The experience has definitely emboldened me in my future travels. Hong Kong doesn't seem half as crowded or bullish as it did when I was last here 6 years ago. The few times people have bumped into me or vice versa, there have been an exchange of 'Sorrys', something which never used to happen even in the aftermath of a head on pedestrian collision (I have personal experience of such events). In fact, in my first few days here were spent in a mild sense of joy and bemusement. Surely a city can't work this well? There has to be a catch. I'm also sleeping in 10 hour stints - something my body would not allow in Delhi even when I had the time - and my mood is definitely more upbeat. Delhi wasn't that bad. Yeah, it frustrated the hell out of me, but I had a great group of friends and the days didn't seem like such an uphill struggle. Maybe that's just the conscious talking with the benefit of hind legs: the sub-conscious could still be suffering PTS.
I'm not half as jungli as I'd like to think. I like living in an apartment that looks more like a hotel room. I like the fact that there's a gym downstairs on the third floor. I love the fact that there are pavements: I'm sick of having to dodge traffic when I'm out for a stroll. I don't miss black fingernails, haggling, being stared at or bogies that look like the remnants of a Pompeian's death sneeze. So what? Sue me. I deserve a little bit of the good life [cue Kanye].
And Hong Kong certainly has plenty of that, especially if you have family here. It's one giant shopping mall - Select City Walk (for those of you who know what that is) taken to its logical conclusion. Whilst HK Disneyland is being propped up by influxes of Mainland Chinese tourists, HK city is a playground for those with money to burn. I may not have that money, but it's great to enjoy the fruits of its labour, namely a massive variety of places to eat, a fantastic public transport system and lots and lots of cool places to escape from the heat. I'm even trying to rock some Cantonese. I can order an iced lemon tea like a demon, find out the toilet is in a flash and tell people that "I know a little Cantonese", which is very dangerous when you have nothing to follow that statement up with. My granddad understood me though, which proves that at least I'm not speaking in tongues to the local population.

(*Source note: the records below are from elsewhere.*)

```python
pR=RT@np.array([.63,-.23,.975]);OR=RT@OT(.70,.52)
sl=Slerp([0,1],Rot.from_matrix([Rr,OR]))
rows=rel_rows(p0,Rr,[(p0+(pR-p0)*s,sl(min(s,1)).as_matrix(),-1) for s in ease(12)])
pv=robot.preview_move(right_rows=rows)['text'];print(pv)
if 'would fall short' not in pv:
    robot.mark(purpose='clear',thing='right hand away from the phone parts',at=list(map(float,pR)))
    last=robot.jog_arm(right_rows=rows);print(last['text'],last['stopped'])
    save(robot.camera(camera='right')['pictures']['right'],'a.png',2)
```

But I still catch myself saying 'ney' to people instead of 'mo-a' and sometimes I see prices in rupees and not in HK dollars as they are (very, very dangerous indeed that last one). All in all India will creep out of me when least expected, which may not be so much out of place here as I'm convinced that there are a lot of overlaps between Chinese and Indian cultures. Hanuman, the Hindu Monkey God is often depicted holding a golden club; Monkey from the Chinese fable carried a golden staff and was pretty much a God himself. Traditional Chinese female dress is tunic and pants, not so dissimilar from the salwar kameez and I've also discovered the 'ji/jee' is used in both Chinese and Hindi as a term of respect. In fact my Chinese name - which I've only just learnt from my father after 27.5 years - is 'Jee Sing' which means, as he described it, "Honesty and then something to do with respect tagged on". Jee Sing vs Singh-ji: not much difference really.
Although it would have been nice if my name didn't sound like 'Cheese String'. String is certainly not King!
For a brief moment Tony contemplated browsing in the Crocs shop. Then he had a quick word with himself and thought better of it.